Tomer Tagrin, Co-founder and CEO of Yotpo, recently shared a fascinating, real-world analysis of 127 beauty brands across a custom GEO framework designed to measure visibility in AI-driven product discovery. Brands were scored on five beauty-specific parameters: ingredient transparency, use case specificity, visual user content richness, expert validation, and catalog fragmentation. These factors reveal how well AI models like ChatGPT and Perplexity can understand and recommend products based on natural language queries.

Top performers were predominantly clinical, science-driven skincare brands. Paula’s Choice scored the highest because of extensive research-backed content and a deep ingredient dictionary. The Ordinary excels by naming products with ingredient-first conventions and clear concentration data. The Inkey List stood out for personalized skincare routines, and Naturium impressed with molecular details and educational content.

Legacy brands such as Revlon, Nivea, and Innisfree scored much lower due to generic descriptions, weak educational content, and fragmented product sets that confuse discovery. Certain professional or dermatologist-led brands like SkinCeuticals and EltaMD also scored high due to strong clinical authority, even with limited direct-to-consumer presence.
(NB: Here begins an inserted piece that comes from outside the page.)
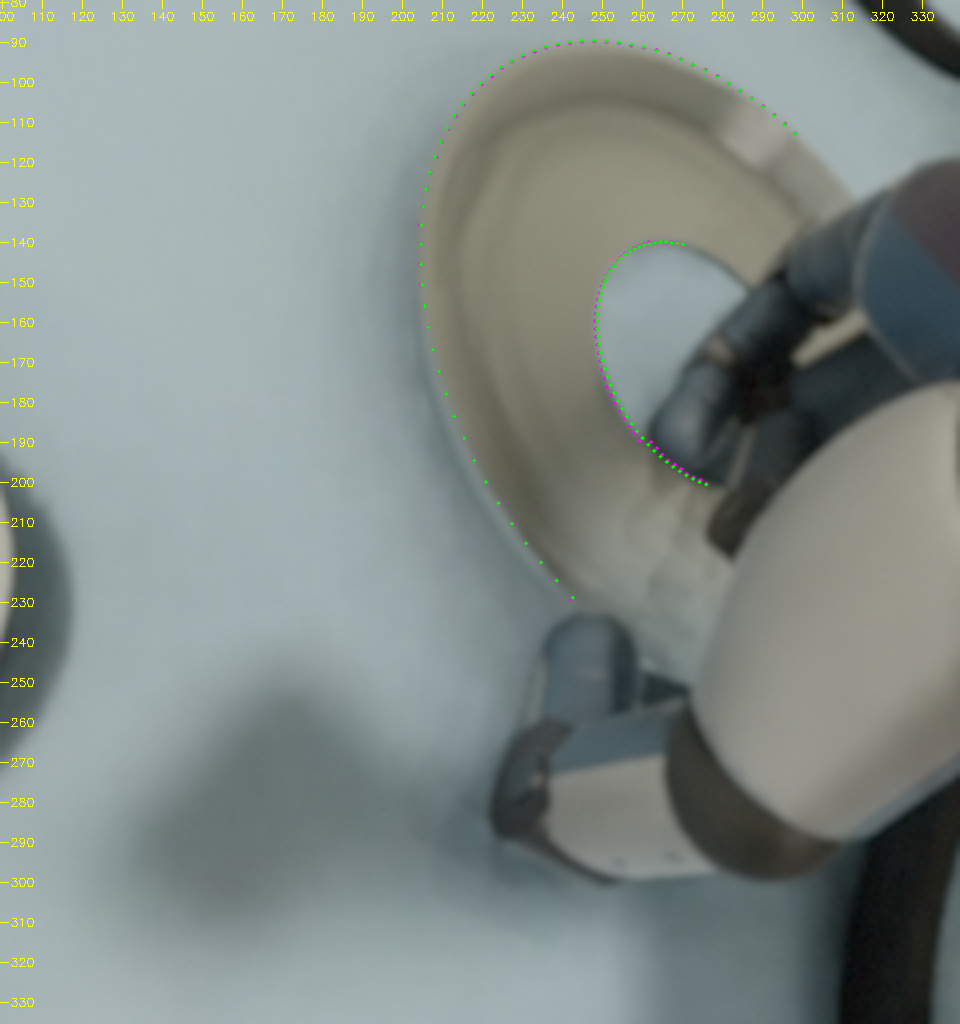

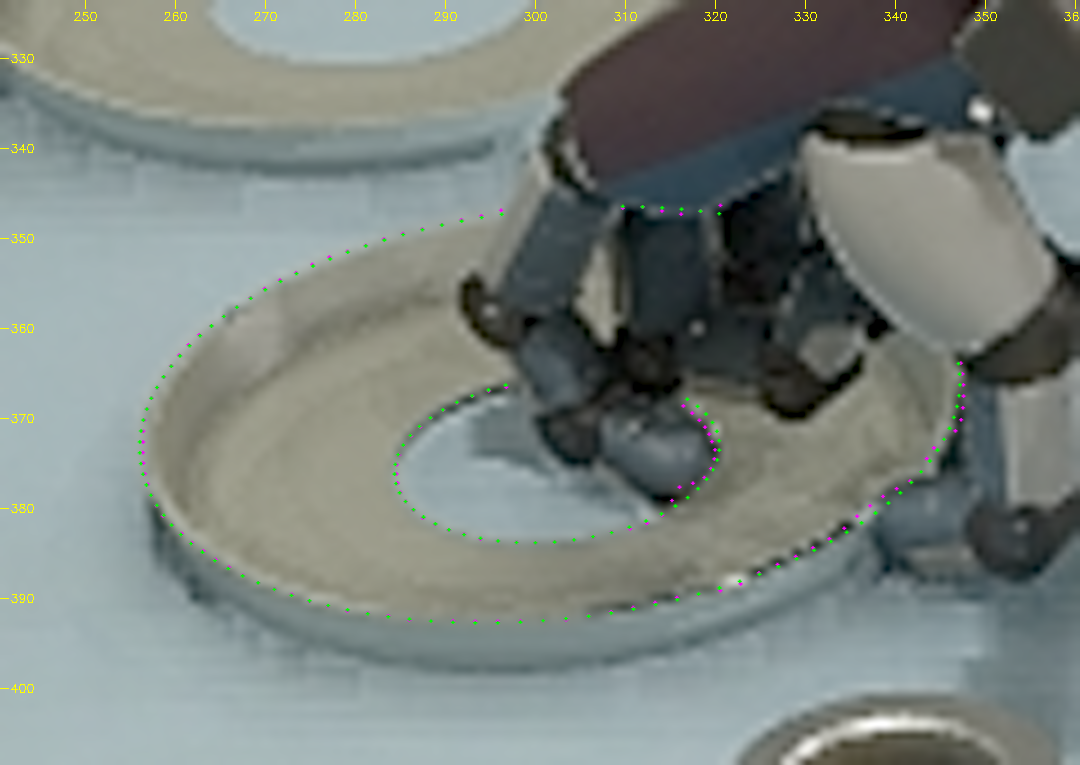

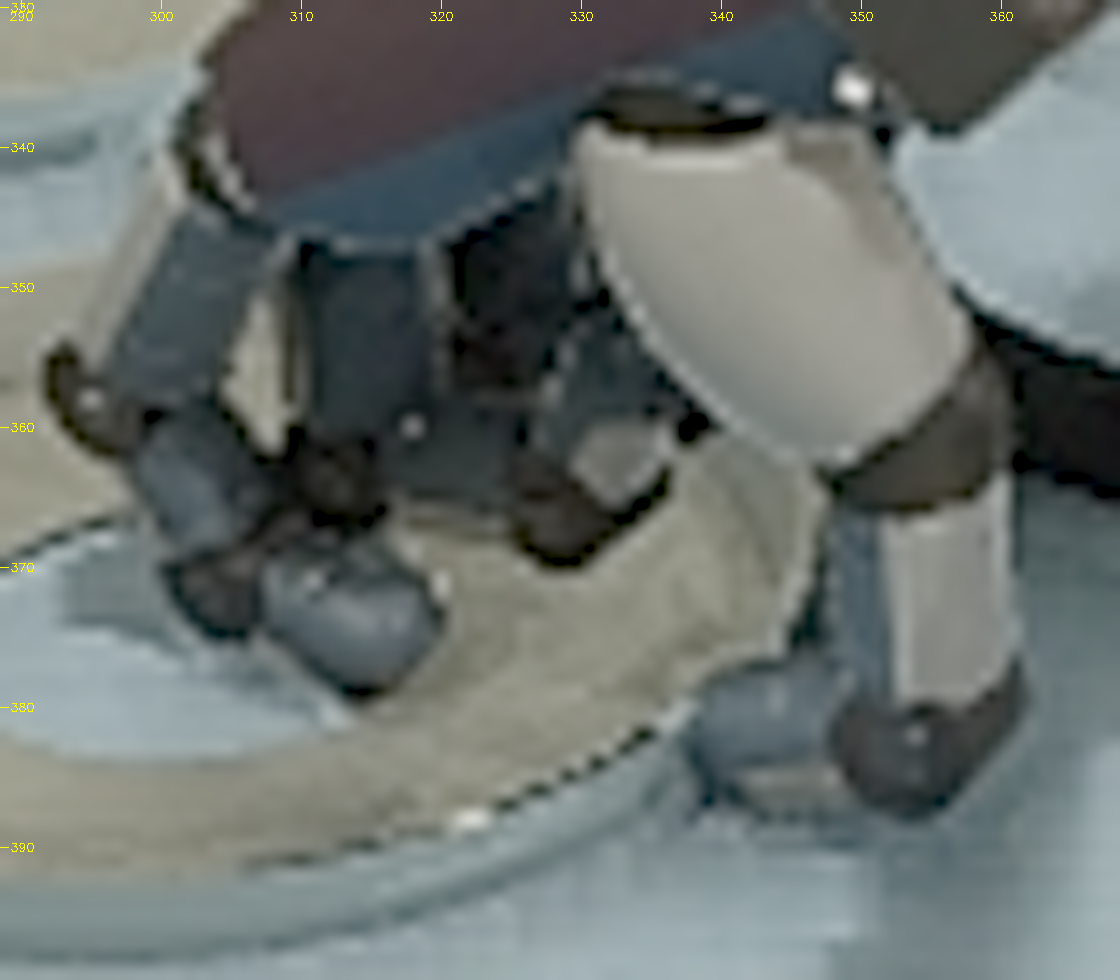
Skincare as a category strongly outperformed makeup and fragrance. Skincare products inherently require explanation of actives like hyaluronic acid or retinol, offering AI models more structured signals to rank, while makeup and fragrance lacked semantic depth and struggled to articulate meaningful text-based benefits. Fragrance in particular scored poorly because smell cannot be easily expressed in search-friendly language.

The findings show that AI discovery rewards clarity, depth, and expert validation far more than traditional SEO factors or broad marketing narratives.